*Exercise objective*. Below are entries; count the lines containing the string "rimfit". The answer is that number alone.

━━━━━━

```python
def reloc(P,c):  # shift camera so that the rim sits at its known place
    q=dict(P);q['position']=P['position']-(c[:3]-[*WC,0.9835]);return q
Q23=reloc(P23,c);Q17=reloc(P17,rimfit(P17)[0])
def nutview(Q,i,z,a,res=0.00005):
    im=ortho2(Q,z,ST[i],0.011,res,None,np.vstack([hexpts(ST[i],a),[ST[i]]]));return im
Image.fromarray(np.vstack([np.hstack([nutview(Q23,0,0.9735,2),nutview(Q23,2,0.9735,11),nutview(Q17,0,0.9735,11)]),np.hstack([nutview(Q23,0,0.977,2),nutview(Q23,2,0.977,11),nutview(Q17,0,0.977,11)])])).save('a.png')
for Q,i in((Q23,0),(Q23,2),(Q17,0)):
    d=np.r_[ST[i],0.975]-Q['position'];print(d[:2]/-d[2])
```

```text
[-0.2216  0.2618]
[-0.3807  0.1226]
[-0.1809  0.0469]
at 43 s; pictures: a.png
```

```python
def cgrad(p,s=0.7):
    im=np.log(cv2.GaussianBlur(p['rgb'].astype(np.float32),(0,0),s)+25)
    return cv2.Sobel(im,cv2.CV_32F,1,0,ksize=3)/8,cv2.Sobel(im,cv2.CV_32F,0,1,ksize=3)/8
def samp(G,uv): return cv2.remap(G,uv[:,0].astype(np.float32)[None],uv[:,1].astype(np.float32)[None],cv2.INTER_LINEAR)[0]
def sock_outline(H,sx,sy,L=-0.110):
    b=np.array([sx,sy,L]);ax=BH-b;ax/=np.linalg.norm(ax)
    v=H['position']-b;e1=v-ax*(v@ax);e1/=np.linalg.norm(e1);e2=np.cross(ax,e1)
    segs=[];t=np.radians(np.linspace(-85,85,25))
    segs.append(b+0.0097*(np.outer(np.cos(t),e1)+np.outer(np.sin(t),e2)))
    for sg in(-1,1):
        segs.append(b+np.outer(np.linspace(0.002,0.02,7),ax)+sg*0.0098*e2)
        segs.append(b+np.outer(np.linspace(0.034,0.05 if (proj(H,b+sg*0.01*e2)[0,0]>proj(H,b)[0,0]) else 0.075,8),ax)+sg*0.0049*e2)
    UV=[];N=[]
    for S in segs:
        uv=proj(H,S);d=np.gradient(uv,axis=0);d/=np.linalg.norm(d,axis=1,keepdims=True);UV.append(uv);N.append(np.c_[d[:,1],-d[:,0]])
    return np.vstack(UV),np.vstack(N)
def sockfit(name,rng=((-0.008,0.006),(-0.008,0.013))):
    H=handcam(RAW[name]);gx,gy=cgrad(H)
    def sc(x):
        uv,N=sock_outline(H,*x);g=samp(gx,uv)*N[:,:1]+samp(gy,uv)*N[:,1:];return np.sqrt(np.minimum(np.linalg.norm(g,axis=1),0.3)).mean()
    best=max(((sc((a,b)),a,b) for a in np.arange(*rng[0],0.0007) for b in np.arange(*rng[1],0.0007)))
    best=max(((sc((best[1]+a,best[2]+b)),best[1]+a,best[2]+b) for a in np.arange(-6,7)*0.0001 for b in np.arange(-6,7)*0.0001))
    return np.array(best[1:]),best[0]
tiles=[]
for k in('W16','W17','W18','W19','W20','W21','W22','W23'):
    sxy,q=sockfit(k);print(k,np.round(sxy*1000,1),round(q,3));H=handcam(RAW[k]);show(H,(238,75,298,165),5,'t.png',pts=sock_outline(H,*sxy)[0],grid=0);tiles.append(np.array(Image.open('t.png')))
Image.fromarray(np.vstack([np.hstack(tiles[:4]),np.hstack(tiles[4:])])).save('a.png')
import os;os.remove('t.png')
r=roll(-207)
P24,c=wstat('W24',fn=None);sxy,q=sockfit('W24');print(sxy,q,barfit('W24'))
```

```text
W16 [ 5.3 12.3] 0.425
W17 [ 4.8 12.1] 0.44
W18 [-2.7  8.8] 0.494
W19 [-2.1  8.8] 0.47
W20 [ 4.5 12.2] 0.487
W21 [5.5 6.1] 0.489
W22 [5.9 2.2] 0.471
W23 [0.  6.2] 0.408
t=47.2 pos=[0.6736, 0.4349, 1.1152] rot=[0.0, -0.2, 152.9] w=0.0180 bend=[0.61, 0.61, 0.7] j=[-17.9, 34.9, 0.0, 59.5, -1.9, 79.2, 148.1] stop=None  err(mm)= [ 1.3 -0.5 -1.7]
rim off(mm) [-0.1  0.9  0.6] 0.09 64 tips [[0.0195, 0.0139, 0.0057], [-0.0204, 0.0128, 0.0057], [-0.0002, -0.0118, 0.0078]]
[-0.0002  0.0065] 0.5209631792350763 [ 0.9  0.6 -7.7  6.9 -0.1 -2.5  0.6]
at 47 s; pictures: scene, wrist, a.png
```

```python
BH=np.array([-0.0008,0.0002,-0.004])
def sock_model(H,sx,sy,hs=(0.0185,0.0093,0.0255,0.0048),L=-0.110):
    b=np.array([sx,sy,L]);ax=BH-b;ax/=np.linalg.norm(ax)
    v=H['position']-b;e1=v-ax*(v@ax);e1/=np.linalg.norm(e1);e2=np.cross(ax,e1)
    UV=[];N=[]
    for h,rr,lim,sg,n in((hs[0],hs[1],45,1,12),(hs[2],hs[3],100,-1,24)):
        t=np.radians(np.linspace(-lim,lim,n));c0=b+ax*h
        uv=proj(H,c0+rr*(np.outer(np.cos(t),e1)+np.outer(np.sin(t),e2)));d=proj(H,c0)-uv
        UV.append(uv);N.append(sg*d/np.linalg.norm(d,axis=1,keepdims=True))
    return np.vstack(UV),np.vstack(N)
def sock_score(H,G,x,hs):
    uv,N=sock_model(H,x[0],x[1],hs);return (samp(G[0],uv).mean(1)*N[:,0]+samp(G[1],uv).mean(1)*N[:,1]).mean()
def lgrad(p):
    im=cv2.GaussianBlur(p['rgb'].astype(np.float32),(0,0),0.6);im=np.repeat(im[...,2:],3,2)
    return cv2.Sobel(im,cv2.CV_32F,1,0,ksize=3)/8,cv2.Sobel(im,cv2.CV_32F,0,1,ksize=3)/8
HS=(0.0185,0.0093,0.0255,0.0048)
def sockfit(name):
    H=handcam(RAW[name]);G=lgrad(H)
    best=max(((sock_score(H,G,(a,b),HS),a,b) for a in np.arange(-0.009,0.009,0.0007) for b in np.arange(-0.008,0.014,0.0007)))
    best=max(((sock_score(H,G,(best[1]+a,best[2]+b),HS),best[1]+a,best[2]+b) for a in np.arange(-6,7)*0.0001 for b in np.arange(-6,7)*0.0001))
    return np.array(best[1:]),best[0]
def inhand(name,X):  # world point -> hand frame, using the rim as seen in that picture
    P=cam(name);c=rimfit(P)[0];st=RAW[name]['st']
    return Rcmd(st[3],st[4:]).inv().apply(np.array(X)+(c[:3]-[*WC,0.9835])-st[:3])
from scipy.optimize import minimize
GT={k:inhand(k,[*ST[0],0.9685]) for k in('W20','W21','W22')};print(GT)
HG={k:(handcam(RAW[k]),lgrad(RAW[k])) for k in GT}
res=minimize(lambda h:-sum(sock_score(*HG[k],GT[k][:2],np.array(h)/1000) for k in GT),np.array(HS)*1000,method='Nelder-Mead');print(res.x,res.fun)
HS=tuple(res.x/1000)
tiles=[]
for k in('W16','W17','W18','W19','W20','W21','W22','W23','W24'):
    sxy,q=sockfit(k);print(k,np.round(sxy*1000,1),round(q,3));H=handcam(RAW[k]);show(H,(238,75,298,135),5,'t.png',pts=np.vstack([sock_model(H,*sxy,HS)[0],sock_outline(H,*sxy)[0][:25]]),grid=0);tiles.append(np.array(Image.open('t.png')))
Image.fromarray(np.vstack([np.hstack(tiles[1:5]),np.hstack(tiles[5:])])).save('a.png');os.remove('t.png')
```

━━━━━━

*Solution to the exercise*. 2